„Zukunftsbranchen in Baden-Württemberg“ und die Frage wie man Innovationen und Wirtschaftswachstum nach Corona erreichen könne, waren Thema bei einer live aus dem Nieferner Kulturbahnhof übertragenen Diskussionsveranstaltung, zu der der FDP-Landtagsabgeordnete und Vorsitzende des Wirtschaftsausschusses des Landtags Prof. Dr. Erik Schweickert eingeladen hatte. Zu den Diskutanten gehörten neben ihm noch der FDP-Spitzenkandidat Dr. Hans-Ulrich Rülke, der ehemalige Motorsport-Chef von Mercedes Benz Norbert Haug, der ehemalige Vorstandsvorsitzende der Volkswagen AG Matthias Müller, sowie der ehemalige Vorstandsvorsitzende der Celesio AG Dr. Fritz Oesterle. Moderiert wurde die Diskussion von Johanna Hasting.
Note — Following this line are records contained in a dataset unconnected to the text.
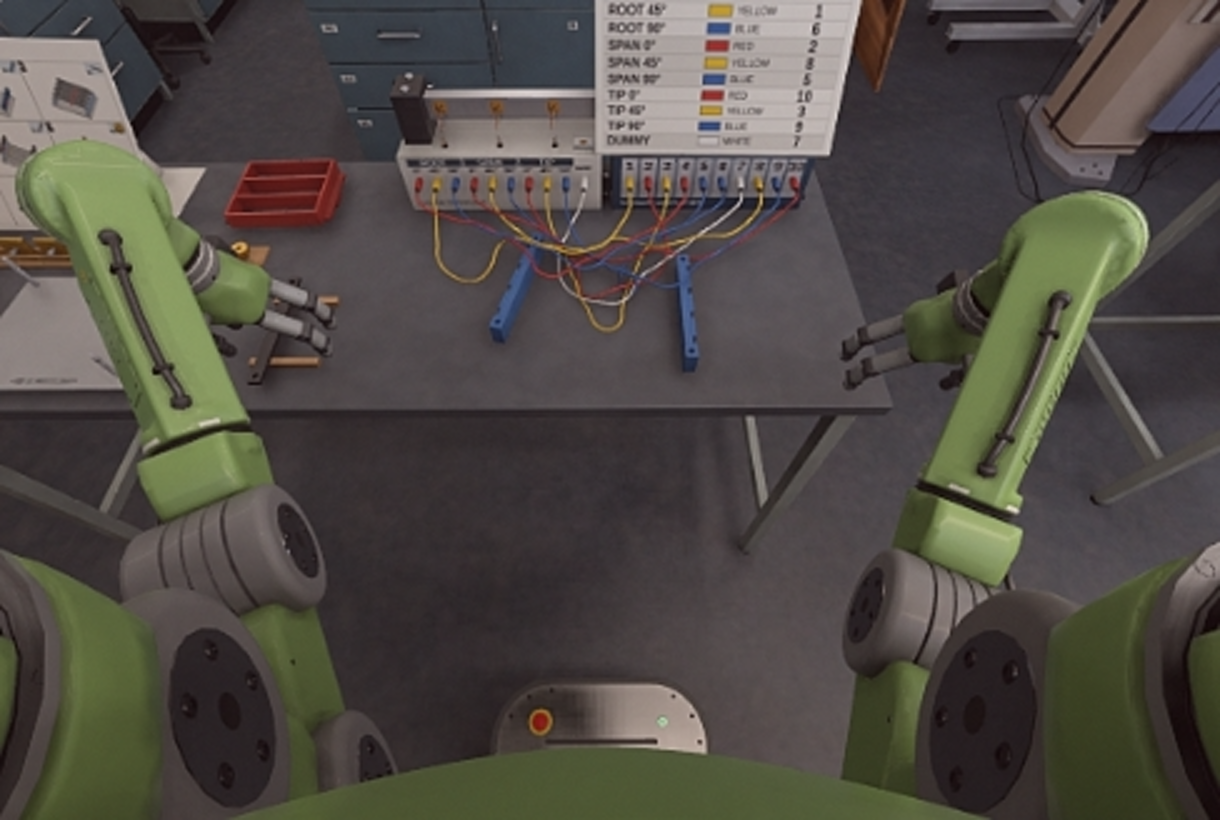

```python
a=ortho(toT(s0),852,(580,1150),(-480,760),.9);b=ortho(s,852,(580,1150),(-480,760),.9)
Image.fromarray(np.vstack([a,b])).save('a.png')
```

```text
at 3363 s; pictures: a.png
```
Einigkeit bestand unter allen Anwesenden darin, dass die Schaffung einer Gründerkultur, die Förderung von Start-ups und nicht zuletzt der Bürokratieabbau wichtige Bausteine für die Zukunft der baden-württembergischen Wirtschaft sein würden. So mangele es an einer Kultur des Scheiterns, wie es sie beispielsweise in den USA gebe. So ziehe man dort positive Erkenntnisse aus gescheiterten Gründungsversuchen und erhalte bereits Anerkennung für den Versuch, während man in Deutschland häufig noch immer als Verlierer gesehen werde, wenn eine Gründung scheitere, erklärte Fritz Oesterle. Ex-VW-Chef Matthias Müller bemängelte, dass man in Deutschland Wochen für die Gründung eines Start-ups brauche, während es anderswo innerhalb weniger Stunden möglich sei. Zustimmung erhielten die beiden Wirtschaftsmanager dabei von politischer Seite. So müsse die Politik die Rahmenbedingungen deutlich verbessern und insbesondere die überbordende Bürokratie abbauen. „Wir brauchen weniger Einschränkungen durch Gesetze und mehr Flexibilität. Das kostet praktisch nichts, bringt aber große Multiplikatoreffekte“, so Erik Schweickert. Gerade für Start-ups sei es beispielsweise sinnvoll, statt täglicher Höchstarbeitszeiten Wochenarbeitszeiten einzuführen. „Gebt den Unternehmen und Beschäftigten die Möglichkeit, zu machen wofür Sie brennen!“, stimmte auch Norbert Haug in den Tenor ein. So könnten Unternehmen und ganze Branchen nach vorne gebracht werden.
Auch die Frage, welche Branchen in Zukunft von besonderer Bedeutung sein würden, kam selbstverständlich zur Sprache. Neben der Digitalisierung als grundsätzlich wichtigem Baustein wurden dabei die auch bisher schon bedeutende Automobilindustrie und die zuletzt schlagartig ins Rampenlicht getretene Gesundheits- und Biotech-Branche ausgemacht. Auch hier müsse die Politik jedoch die richtigen Rahmenbedingungen setzen, hatte Haug direkt zu Beginn betont. Er sei kein „Verbrenner-Freak“, aber das Problem sei „der Saft, der reinkommt“. Zustimmung erhielt er dabei von Hans-Ulrich Rülke, der sich wie Haug für eine deutlich stärkere Förderung von E-Fuels und Wasserstoff aussprach. Allerdings sei Baden-Württemberg kein guter Standort für Windkraft. Vielmehr müsse man erneuerbare Energien dort produzieren wo dies kostengünstig und leicht möglich sei. „Baden-Württemberg muss sich auf seine Stärken konzentrieren und nicht Windräder im windarmen Schwarzwald bauen. Man darf die Menschen nicht umerziehen wollen, sondern muss intelligente Lösungen finden, um schließlich auch die Wertschöpfung im Land zu erhalten“, so Rülke.